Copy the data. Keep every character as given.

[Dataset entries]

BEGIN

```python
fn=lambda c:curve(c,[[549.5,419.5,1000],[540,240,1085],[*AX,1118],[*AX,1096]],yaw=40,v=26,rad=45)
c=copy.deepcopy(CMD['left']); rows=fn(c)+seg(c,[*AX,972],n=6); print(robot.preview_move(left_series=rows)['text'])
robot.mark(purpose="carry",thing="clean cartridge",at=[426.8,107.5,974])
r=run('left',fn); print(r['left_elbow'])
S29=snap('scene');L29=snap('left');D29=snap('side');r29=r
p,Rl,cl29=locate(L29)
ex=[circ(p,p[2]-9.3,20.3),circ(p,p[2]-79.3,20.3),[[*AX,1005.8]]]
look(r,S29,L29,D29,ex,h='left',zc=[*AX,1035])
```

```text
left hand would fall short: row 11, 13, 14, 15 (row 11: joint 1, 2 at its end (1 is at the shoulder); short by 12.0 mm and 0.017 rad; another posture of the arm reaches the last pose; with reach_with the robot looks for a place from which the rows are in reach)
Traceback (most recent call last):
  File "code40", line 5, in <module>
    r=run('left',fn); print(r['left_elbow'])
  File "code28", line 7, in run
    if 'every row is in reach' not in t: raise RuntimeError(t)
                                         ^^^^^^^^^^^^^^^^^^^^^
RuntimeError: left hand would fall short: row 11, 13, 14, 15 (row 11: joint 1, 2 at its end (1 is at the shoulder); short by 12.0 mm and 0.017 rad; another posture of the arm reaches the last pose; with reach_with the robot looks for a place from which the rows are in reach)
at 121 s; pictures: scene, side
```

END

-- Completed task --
```python
fn=lambda c:curve(c,[[549.5,419.5,1000],[540,240,1085],[*AX,1118],[*AX,1096]],yaw=40,v=26,rad=45)
c=copy.deepcopy(CMD['left']); rows=fn(c)+seg(c,[*AX,972],n=6); print(robot.preview_move(left_series=rows)['text'])
robot.mark(purpose="carry",thing="clean cartridge",at=[426.8,107.5,974])
r=run('left',fn); print(r['left_elbow'])
S29=snap('scene');L29=snap('left');D29=snap('side');r29=r
p,Rl,cl29=locate(L29)
ex=[circ(p,p[2]-9.3,20.3),circ(p,p[2]-79.3,20.3),[[*AX,1005.8]]]
look(r,S29,L29,D29,ex,h='left',zc=[*AX,1035])
```

```text
left hand would fall short: row 11, 13, 14, 15 (row 11: joint 1, 2 at its end (1 is at the shoulder); short by 12.0 mm and 0.017 rad; another posture of the arm reaches the last pose; with reach_with the robot looks for a place from which the rows are in reach)
Traceback (most recent call last):
  File "code40", line 5, in <module>
    r=run('left',fn); print(r['left_elbow'])
  File "code28", line 7, in run
    if 'every row is in reach' not in t: raise RuntimeError(t)
                                         ^^^^^^^^^^^^^^^^^^^^^
RuntimeError: left hand would fall short: row 11, 13, 14, 15 (row 11: joint 1, 2 at its end (1 is at the shoulder); short by 12.0 mm and 0.017 rad; another posture of the arm reaches the last pose; with reach_with the robot looks for a place from which the rows are in reach)
at 121 s; pictures: scene, side
```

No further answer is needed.